Valerie untied the reins from the weathered wooden rail and slipped a foot into a stirrup. "And the same goes for you, too. The door's always open." She hoisted herself into the saddle, and the new earring, hanging from a tiny gold hoop that now pierced her right ear lobe, bounced against the corner of her jaw. Sunlight sparkled brilliantly from the gleaming silver and polished white enamel. "Listen, why not come on over right now? I've got some books on the Craft that I think you'll like."

"Sure. You got room for one more up there? My bike's out of commission."

"Sure."

"Great! I'll be right back." She dashed inside, and Valerie smiled as she wondered what she must look like as she pedaled around on her bicycle, with her tanned legs pumping at the pedals and her round, cute derriere swinging back and forth. Naw, I don't think she's a bicycle-type person, she suddenly thought. She pictured her straddling a Harley Davidson or something instead.

She reappeared a moment later. She locked the front door, pocketed the keys, and went to the horse. She reached for the hand Valerie offered, jumped, and swung a leg over. She wasn't quite certain of what to do with her hands, though; should she just rest them on her thighs, or hold Valerie's waist? She didn't want to seem too forward or anything. She still couldn't be certain as to how Valerie might react. The problem was solved for her when Valerie snapped the reins and jabbed her heels into the horse's ribs, and the horse took off at a gallop. To avoid falling from behind, she threw her arms around Valerie's waist and held tight.
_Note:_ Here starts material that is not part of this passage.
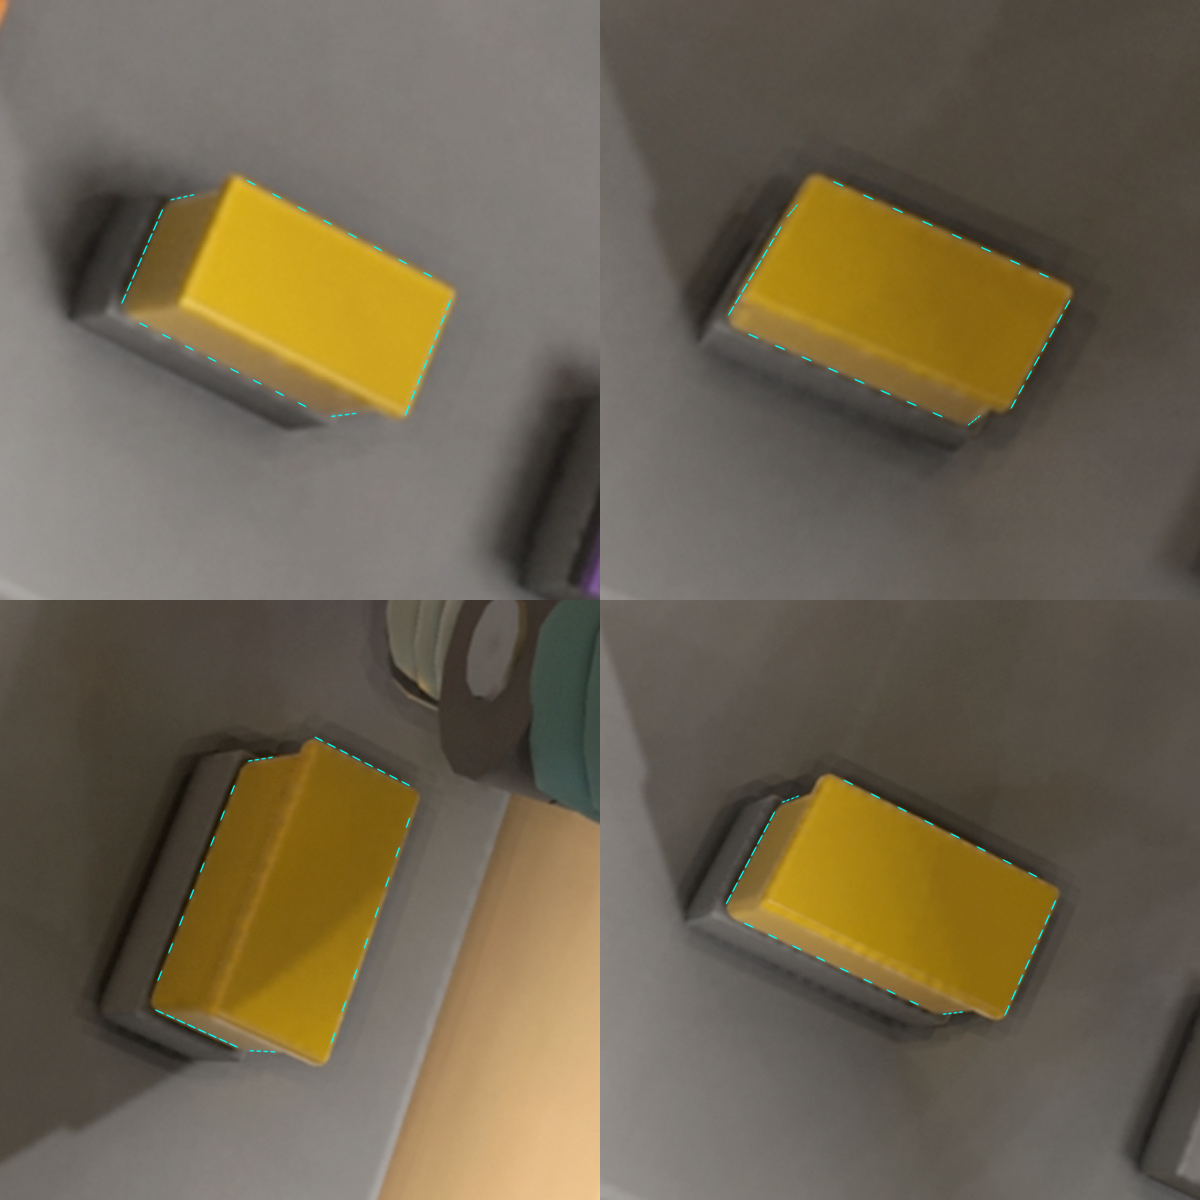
Valerie was grinning as the horse raced down the dirt path. Ever since her return home and her self-initiation ritual, she just didn't feel like the old Valerie St. James from Colorado anymore. She felt new, and rather than wanting to suppress new feelings and experiences she now wanted to open herself to them. And the more she spoke with this woman and enjoyed her company, the more she found herself wanting to find out what she would be like in bed. She finally gave up on wondering what was coming over her and simply accepted it. Sure, she had admired attractive women before, in an objective way, but the feelings she had now were much different. Jasmine's face was almost girlish in its youth and apparent innocence, especially when she smiled; but her body--Gods, what a body!--was built like that of a bikini model in a fitness magazine. Not only did Valerie think this woman was hot, exotic and drop-dead gorgeous, but for the first time in her entire life she was actually getting turned on by another woman. She didn't need to be running the horse this fast, with the trees and low-hanging branches whipping by them; she just wanted to know what it would be like to have Jasmine's arms around her waist and her breasts pressed firmly against her back--and she liked the feeling. A lot.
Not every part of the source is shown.